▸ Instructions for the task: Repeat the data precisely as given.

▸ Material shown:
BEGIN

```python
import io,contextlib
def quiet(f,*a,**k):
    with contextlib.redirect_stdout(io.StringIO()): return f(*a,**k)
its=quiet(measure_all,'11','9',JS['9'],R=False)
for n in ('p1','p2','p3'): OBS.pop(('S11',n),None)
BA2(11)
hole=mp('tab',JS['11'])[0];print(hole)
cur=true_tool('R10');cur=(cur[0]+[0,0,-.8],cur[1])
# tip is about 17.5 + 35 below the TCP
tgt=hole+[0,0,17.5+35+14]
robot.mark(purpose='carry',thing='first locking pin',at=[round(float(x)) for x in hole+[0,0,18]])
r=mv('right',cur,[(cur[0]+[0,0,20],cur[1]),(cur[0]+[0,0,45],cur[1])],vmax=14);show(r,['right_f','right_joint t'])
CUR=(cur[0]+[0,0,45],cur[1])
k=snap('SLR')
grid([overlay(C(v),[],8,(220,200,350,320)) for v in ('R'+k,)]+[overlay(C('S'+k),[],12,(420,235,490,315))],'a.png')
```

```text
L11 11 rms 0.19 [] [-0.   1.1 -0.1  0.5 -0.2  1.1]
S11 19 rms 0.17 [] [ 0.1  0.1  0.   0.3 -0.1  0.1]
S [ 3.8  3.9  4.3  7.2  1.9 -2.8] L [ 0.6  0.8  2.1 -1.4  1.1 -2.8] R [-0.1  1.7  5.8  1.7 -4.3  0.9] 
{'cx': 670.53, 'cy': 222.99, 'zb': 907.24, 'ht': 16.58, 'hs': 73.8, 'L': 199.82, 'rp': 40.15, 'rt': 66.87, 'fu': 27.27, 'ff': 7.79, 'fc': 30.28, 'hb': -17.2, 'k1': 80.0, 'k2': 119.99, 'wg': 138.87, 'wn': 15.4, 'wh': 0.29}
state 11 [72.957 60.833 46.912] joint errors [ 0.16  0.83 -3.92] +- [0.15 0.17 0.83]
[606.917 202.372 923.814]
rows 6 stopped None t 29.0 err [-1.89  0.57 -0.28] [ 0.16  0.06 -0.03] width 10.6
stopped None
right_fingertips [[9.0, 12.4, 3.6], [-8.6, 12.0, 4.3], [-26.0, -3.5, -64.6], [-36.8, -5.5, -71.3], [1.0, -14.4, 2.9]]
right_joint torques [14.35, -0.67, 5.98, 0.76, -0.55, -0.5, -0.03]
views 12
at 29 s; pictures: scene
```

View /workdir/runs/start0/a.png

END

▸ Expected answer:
```python
import io,contextlib
def quiet(f,*a,**k):
    with contextlib.redirect_stdout(io.StringIO()): return f(*a,**k)
its=quiet(measure_all,'11','9',JS['9'],R=False)
for n in ('p1','p2','p3'): OBS.pop(('S11',n),None)
BA2(11)
hole=mp('tab',JS['11'])[0];print(hole)
cur=true_tool('R10');cur=(cur[0]+[0,0,-.8],cur[1])
# tip is about 17.5 + 35 below the TCP
tgt=hole+[0,0,17.5+35+14]
robot.mark(purpose='carry',thing='first locking pin',at=[round(float(x)) for x in hole+[0,0,18]])
r=mv('right',cur,[(cur[0]+[0,0,20],cur[1]),(cur[0]+[0,0,45],cur[1])],vmax=14);show(r,['right_f','right_joint t'])
CUR=(cur[0]+[0,0,45],cur[1])
k=snap('SLR')
grid([overlay(C(v),[],8,(220,200,350,320)) for v in ('R'+k,)]+[overlay(C('S'+k),[],12,(420,235,490,315))],'a.png')
```

```text
L11 11 rms 0.19 [] [-0.   1.1 -0.1  0.5 -0.2  1.1]
S11 19 rms 0.17 [] [ 0.1  0.1  0.   0.3 -0.1  0.1]
S [ 3.8  3.9  4.3  7.2  1.9 -2.8] L [ 0.6  0.8  2.1 -1.4  1.1 -2.8] R [-0.1  1.7  5.8  1.7 -4.3  0.9] 
{'cx': 670.53, 'cy': 222.99, 'zb': 907.24, 'ht': 16.58, 'hs': 73.8, 'L': 199.82, 'rp': 40.15, 'rt': 66.87, 'fu': 27.27, 'ff': 7.79, 'fc': 30.28, 'hb': -17.2, 'k1': 80.0, 'k2': 119.99, 'wg': 138.87, 'wn': 15.4, 'wh': 0.29}
state 11 [72.957 60.833 46.912] joint errors [ 0.16  0.83 -3.92] +- [0.15 0.17 0.83]
[606.917 202.372 923.814]
rows 6 stopped None t 29.0 err [-1.89  0.57 -0.28] [ 0.16  0.06 -0.03] width 10.6
stopped None
right_fingertips [[9.0, 12.4, 3.6], [-8.6, 12.0, 4.3], [-26.0, -3.5, -64.6], [-36.8, -5.5, -71.3], [1.0, -14.4, 2.9]]
right_joint torques [14.35, -0.67, 5.98, 0.76, -0.55, -0.5, -0.03]
views 12
at 29 s; pictures: scene
```

View /workdir/runs/start0/a.png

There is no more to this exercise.